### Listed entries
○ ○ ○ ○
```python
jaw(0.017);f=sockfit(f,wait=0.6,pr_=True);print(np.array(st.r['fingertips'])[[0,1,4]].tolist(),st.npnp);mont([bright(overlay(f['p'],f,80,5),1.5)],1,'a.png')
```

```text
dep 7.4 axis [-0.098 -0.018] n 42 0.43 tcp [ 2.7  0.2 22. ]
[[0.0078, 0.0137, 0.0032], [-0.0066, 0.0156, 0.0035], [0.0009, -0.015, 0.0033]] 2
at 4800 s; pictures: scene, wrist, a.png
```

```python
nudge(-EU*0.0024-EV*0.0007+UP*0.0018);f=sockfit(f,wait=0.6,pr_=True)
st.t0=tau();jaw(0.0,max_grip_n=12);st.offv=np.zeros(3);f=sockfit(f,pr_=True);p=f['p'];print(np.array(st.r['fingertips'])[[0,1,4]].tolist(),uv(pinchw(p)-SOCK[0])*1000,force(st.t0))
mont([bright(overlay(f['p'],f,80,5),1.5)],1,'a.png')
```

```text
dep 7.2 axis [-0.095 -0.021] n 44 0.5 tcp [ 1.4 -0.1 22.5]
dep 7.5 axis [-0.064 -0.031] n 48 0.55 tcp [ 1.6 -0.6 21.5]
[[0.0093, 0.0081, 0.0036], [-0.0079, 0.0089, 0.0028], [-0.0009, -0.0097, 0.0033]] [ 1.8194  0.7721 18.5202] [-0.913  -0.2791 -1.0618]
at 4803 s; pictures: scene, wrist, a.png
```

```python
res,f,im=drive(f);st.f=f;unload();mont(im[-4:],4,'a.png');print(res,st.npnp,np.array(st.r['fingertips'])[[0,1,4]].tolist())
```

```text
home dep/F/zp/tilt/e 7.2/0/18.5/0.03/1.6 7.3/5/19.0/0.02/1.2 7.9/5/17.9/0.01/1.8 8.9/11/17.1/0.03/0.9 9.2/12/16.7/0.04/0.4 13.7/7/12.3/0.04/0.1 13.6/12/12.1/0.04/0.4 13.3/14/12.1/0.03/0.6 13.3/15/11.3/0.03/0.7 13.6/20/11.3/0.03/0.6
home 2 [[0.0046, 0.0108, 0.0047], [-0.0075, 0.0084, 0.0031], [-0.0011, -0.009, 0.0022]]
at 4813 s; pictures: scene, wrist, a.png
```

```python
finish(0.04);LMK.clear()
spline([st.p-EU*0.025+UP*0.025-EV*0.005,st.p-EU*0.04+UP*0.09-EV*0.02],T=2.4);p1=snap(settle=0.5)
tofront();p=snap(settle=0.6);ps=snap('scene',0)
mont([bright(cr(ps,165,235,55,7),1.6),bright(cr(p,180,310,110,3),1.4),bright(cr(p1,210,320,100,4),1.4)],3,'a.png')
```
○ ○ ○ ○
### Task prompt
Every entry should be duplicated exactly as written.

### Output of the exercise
```python
jaw(0.017);f=sockfit(f,wait=0.6,pr_=True);print(np.array(st.r['fingertips'])[[0,1,4]].tolist(),st.npnp);mont([bright(overlay(f['p'],f,80,5),1.5)],1,'a.png')
```

```text
dep 7.4 axis [-0.098 -0.018] n 42 0.43 tcp [ 2.7  0.2 22. ]
[[0.0078, 0.0137, 0.0032], [-0.0066, 0.0156, 0.0035], [0.0009, -0.015, 0.0033]] 2
at 4800 s; pictures: scene, wrist, a.png
```

```python
nudge(-EU*0.0024-EV*0.0007+UP*0.0018);f=sockfit(f,wait=0.6,pr_=True)
st.t0=tau();jaw(0.0,max_grip_n=12);st.offv=np.zeros(3);f=sockfit(f,pr_=True);p=f['p'];print(np.array(st.r['fingertips'])[[0,1,4]].tolist(),uv(pinchw(p)-SOCK[0])*1000,force(st.t0))
mont([bright(overlay(f['p'],f,80,5),1.5)],1,'a.png')
```

```text
dep 7.2 axis [-0.095 -0.021] n 44 0.5 tcp [ 1.4 -0.1 22.5]
dep 7.5 axis [-0.064 -0.031] n 48 0.55 tcp [ 1.6 -0.6 21.5]
[[0.0093, 0.0081, 0.0036], [-0.0079, 0.0089, 0.0028], [-0.0009, -0.0097, 0.0033]] [ 1.8194  0.7721 18.5202] [-0.913  -0.2791 -1.0618]
at 4803 s; pictures: scene, wrist, a.png
```

```python
res,f,im=drive(f);st.f=f;unload();mont(im[-4:],4,'a.png');print(res,st.npnp,np.array(st.r['fingertips'])[[0,1,4]].tolist())
```

```text
home dep/F/zp/tilt/e 7.2/0/18.5/0.03/1.6 7.3/5/19.0/0.02/1.2 7.9/5/17.9/0.01/1.8 8.9/11/17.1/0.03/0.9 9.2/12/16.7/0.04/0.4 13.7/7/12.3/0.04/0.1 13.6/12/12.1/0.04/0.4 13.3/14/12.1/0.03/0.6 13.3/15/11.3/0.03/0.7 13.6/20/11.3/0.03/0.6
home 2 [[0.0046, 0.0108, 0.0047], [-0.0075, 0.0084, 0.0031], [-0.0011, -0.009, 0.0022]]
at 4813 s; pictures: scene, wrist, a.png
```

```python
finish(0.04);LMK.clear()
spline([st.p-EU*0.025+UP*0.025-EV*0.005,st.p-EU*0.04+UP*0.09-EV*0.02],T=2.4);p1=snap(settle=0.5)
tofront();p=snap(settle=0.6);ps=snap('scene',0)
mont([bright(cr(ps,165,235,55,7),1.6),bright(cr(p,180,310,110,3),1.4),bright(cr(p1,210,320,100,4),1.4)],3,'a.png')
```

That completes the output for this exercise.